Mississippi Lowland Forests
Bioregion: Southeast Savannas & Riparian Forests (NA25)
Realm: Northern America
Ecoregion Size (1000 ha):
11643
Ecoregion ID:
337
Conservation Target:
24%
Protection Level:
3
States: United States: AL, GA, SC, NC, VA
The Mississippi River is legendary as the largest drainage system in the United States and the second largest on the North American continent after Hudson Bay. The cultural history of the river is embedded in the American mind through the writings of Mark Twain and other authors. The Mississippi Lowland Forests ecoregion occupies the lower portion of this watershed, along the Mississippi River and its tributaries from the river mouth in Louisiana to the southern tip of Illinois.
The bottomland forests and floodplain swamps of this ecoregion are similar to those of the Mid-Atlantic US Coastal Savannas and Southeastern US Conifer Savannas ecoregions, but they have suffered even greater losses to logging, agriculture, and hydrological alterations, making this one of the most highly converted and imperiled ecoregions on the continent.
The climate of the Mississippi Lowland Forests ecoregion ranges from subtropical at its southern extreme to warm temperate through most of the region. The essentially flat topography, floodplain dynamics, and swampy vegetation separate this ecoregion from the more xeric conifer-dominated uplands of adjacent ecoregions.
The dominant natural vegetation is controlled primarily by hydroperiod, that is, the length of time a site is inundated each year. Proceeding from longest to shortest flooded conditions, the major natural communities are river swamp forest, lower hardwood swamp forests, backwater and flats forests, and upland transitional forests. Virgin stands of bald cypress hundreds of years old or older were common in the most flooded areas, but virtually all of these have been logged. Swamp tupelo is a co-dominant tree with bald cypress in the long-hydroperiod swamps.
As flooding duration declines up gentle slopes, many other trees enter the community, including water hickory, red maple, green ash, and river birch. Seasonally saturated forests higher up the elevation gradient support these species plus sweet gum, sycamore, swamp laurel oak, and willow oak, along with many woody vines.
Raised areas or ridges in the floodplain once supported extensive canebrakes of giant cane, the American bamboo, more than 99% of which have been lost. Bachman’s warbler, now probably extinct, was a canebrake specialist. The rare Swainson’s warbler, the only member of its genus (Limnothlypis), also finds its most suitable habitat there. Oak-hickory forest occurs on the drier natural levees, ridges, and old dunes.

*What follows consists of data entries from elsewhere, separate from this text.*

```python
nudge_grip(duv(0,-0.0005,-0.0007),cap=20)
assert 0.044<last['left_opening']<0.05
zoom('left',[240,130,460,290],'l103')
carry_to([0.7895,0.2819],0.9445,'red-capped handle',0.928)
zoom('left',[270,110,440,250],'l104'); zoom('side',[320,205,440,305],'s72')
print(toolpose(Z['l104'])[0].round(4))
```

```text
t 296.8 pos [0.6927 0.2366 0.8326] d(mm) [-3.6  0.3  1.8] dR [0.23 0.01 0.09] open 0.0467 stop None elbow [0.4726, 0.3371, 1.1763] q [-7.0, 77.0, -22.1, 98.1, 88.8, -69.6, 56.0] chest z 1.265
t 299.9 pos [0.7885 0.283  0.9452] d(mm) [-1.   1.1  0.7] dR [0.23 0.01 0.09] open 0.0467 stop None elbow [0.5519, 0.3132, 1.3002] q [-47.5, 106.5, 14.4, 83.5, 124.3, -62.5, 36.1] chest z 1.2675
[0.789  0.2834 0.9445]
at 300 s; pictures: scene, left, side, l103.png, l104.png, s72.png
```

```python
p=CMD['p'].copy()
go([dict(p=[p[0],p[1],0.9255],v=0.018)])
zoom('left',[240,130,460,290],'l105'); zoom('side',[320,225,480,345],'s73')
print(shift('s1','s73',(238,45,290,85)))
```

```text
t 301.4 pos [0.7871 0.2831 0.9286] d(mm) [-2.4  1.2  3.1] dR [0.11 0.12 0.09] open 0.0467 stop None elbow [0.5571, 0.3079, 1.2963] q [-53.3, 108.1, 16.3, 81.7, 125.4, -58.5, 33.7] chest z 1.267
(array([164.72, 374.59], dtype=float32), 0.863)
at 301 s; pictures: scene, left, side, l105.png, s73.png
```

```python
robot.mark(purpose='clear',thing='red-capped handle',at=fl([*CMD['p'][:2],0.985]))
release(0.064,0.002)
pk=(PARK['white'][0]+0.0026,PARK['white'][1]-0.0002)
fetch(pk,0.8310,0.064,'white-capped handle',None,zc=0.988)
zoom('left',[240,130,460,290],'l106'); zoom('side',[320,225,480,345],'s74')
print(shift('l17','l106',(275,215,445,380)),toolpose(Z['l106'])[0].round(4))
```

The extensive bottomlands of the Mississippi River watershed, like other southern swamps, once supported populations of North America’s largest woodpecker, the ivory-billed woodpecker. Some of the last reports of this species were from the Arkansas portion of this ecoregion in 2004 and along the Pearl River on the Louisiana-Mississippi border in 2017, but they have not been independently confirmed. The status of this enigmatic bird remains uncertain, but it is probably extinct. The Mississippi Valley remains a major flyway for migratory waterfowl and songbirds.
At the time of European settlement, bottomland hardwood forests represented the majority of the inland wetland acreage in the U.S., with most of that area in the Mississippi River floodplain. Today, the Mississippi Lowland Forests ecoregion has lost over 90% of its pre-settlement vegetation. Very little old-growth forest remains, and most aquatic habitats are degraded.
Priority conservation actions for the next decade are to: 1) restore hydrologic regimes and associated bottomland forests and floodplain swamps; 2) greatly increase federal, state, and local acquisition of conservation lands, and improve management of existing conservation lands; 3) reduce or eradicate populations of problematic exotic species.
Citations
1. Sharitz, R.R., and W.J. Mitsch. 1993. Southern floodplain forests. In W.H. Martin, S.G. Boyce, and A.C. Echternacht, editors. Biodiversity of the Southeastern United States: Lowland Terrestrial Communities. Wiley, New York.
2. Ricketts, T.H. et al. 1999. Terrestrial Ecoregions of North America: A Conservation Assessment. Island Press, Washington, D.C.
3. Clark, J.R., and J. Benforado, editors. 1981. Wetlands of Bottomland Hardwood Forests. Elsevier, New York.